“Bu kitap, ardı ardına sıralanıp, aşk tutkusunu oluşturan bin bir çeşit duyguyu, mantığın, matematiğin yolundan giderek, olabildiğince yalın bir şekilde izah etmeye çalışıyor.” Stendhal, 1822 yılında son halini verdiği Aşka Dair isimli yapıtını, 1826 yılında eklediği önsözde bu sözcüklerle tarif eder. Aşka Dair, aşk adı verilen bilinmezi izah etmek adına, büyük yazar tarafından ortaya konmuş bir teori denemesi niteliğindedir.
Stendhal, ondokuzuncu yüzyıl Avrupasında, özellikle İtalya ve Fransa’da, saray avlularında, edebiyat salonlarındaki sohbetlerde, sokaklarda, evlerde izlediği insanlarda, dinlediği hikayelerde, fakat en önemlisi kendi yüreğinde, “her evresi ayrı bir güzelliğe sahip olan bu tutkuya” dair biriktirdiği sözcüklerle Aşka Dair’e hayat verir. Başka isimlerin ağzından, çoğu zaman, kendi yüreğinin hikayesidir bu yapıt.
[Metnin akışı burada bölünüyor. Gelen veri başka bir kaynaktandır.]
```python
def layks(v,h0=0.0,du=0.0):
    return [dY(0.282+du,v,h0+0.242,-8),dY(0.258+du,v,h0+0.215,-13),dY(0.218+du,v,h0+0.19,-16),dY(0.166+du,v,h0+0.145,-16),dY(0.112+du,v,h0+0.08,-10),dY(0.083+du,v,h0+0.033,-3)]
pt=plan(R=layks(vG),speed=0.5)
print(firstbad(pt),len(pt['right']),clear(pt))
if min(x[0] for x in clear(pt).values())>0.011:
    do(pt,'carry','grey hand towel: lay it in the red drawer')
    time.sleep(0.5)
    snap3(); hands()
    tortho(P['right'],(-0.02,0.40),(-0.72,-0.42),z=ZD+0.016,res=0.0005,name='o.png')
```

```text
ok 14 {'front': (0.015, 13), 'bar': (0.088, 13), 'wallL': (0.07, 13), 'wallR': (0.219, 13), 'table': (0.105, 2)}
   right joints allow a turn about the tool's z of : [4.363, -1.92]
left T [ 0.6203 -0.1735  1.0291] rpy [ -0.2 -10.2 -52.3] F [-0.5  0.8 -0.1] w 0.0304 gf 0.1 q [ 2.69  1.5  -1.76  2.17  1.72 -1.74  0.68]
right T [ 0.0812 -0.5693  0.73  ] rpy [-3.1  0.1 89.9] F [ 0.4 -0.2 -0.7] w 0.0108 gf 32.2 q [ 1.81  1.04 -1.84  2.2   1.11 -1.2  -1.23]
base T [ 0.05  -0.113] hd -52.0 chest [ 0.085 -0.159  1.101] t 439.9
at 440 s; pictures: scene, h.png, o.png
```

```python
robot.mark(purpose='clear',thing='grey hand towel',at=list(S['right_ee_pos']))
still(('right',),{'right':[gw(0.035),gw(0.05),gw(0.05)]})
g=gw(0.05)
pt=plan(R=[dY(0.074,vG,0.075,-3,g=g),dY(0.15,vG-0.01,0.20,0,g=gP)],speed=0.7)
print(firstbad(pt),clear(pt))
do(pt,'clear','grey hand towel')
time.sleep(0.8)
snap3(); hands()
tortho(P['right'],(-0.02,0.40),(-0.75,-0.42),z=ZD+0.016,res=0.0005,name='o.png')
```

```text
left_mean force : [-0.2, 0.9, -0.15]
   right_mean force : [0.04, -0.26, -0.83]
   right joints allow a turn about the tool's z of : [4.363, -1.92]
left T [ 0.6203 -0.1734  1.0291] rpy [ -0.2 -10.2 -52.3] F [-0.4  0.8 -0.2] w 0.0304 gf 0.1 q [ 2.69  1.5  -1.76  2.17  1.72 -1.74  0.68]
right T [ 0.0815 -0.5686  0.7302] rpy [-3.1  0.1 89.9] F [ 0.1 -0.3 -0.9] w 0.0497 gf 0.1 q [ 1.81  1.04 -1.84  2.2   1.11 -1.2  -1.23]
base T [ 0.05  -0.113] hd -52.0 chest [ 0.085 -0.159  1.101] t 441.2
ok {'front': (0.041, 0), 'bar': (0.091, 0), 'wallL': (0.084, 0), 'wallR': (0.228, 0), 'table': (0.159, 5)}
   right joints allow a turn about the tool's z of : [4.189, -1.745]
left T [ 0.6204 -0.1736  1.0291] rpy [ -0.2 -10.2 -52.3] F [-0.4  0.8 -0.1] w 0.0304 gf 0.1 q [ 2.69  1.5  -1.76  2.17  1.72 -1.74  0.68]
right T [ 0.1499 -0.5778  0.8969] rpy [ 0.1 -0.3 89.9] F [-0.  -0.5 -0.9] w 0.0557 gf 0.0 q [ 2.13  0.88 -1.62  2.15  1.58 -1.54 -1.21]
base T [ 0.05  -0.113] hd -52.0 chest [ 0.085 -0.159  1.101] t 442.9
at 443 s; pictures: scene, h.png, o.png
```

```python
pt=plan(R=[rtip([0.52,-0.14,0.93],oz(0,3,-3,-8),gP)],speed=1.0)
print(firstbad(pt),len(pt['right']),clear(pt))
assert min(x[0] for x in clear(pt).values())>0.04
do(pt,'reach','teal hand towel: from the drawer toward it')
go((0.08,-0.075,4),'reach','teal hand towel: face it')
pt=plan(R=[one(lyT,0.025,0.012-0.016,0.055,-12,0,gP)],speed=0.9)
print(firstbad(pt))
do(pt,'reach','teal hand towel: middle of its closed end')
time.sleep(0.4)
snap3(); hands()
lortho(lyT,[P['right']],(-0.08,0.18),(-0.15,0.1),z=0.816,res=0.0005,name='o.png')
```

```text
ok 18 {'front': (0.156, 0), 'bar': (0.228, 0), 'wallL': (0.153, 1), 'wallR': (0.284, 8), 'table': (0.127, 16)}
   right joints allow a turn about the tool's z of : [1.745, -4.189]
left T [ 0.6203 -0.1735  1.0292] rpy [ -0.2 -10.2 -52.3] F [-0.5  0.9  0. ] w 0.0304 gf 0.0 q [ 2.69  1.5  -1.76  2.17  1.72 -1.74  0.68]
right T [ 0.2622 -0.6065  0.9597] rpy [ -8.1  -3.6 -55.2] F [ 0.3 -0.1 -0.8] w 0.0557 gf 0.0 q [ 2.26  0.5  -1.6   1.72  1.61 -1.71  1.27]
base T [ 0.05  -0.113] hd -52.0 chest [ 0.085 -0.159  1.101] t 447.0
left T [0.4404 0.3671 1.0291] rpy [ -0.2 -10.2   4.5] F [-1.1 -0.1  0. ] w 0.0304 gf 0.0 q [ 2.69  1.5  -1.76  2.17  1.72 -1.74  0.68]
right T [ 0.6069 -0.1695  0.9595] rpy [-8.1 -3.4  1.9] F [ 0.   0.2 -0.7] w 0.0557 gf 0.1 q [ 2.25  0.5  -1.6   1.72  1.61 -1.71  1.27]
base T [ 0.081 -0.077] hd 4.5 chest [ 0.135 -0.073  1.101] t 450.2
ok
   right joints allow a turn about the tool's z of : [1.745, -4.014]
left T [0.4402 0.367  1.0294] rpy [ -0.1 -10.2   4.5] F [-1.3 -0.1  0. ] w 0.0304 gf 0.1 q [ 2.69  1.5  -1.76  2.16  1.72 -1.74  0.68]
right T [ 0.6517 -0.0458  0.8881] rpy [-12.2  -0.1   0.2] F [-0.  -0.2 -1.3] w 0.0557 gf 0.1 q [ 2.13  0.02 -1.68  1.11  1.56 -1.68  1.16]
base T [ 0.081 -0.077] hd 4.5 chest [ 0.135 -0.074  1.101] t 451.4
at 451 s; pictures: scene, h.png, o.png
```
Öte yandan, bir ideoloji tasviri ve toplum tarihidir Aşka Dair. Ondokuzuncu yüzyılın ortalarına doğru, gücünü giderek yitiren aristokrasi ile altın çağını yaşamaya hazırlanan burjuvazinin kesişen dünyasında, Avrupa toplumunu, aşk denen muammayı merkeze yerleştirerek resmeder Stendhal. Kadının, bu geçiş dönemindeki konumunu ve durumunu, devlet politikasının aşk denen tutku ile çekişmesini, aşkın, dünyanın farklı coğrafya ve yönetim biçimlerindeki değişimini ortaya koyması bakımından büyük önem taşıyan bu yapıtında, Fransız edebiyatının büyük yazarı Stendhal, belki de başka yapıtlarında olmadığı kadar kendisiyle başbaşadır:
Kayıtsız olmak için nasıl da çırpınıyorum. Söyleyecek çok sözü olduğunu zanneden yüreğimi sessizliğe gömmek istiyorum. Satırlara bütünüyle bir hakikati döktüğümü sandığım her an, bir iç çekişten ötesini yazamadığım korkusuyla sarsılıyorum.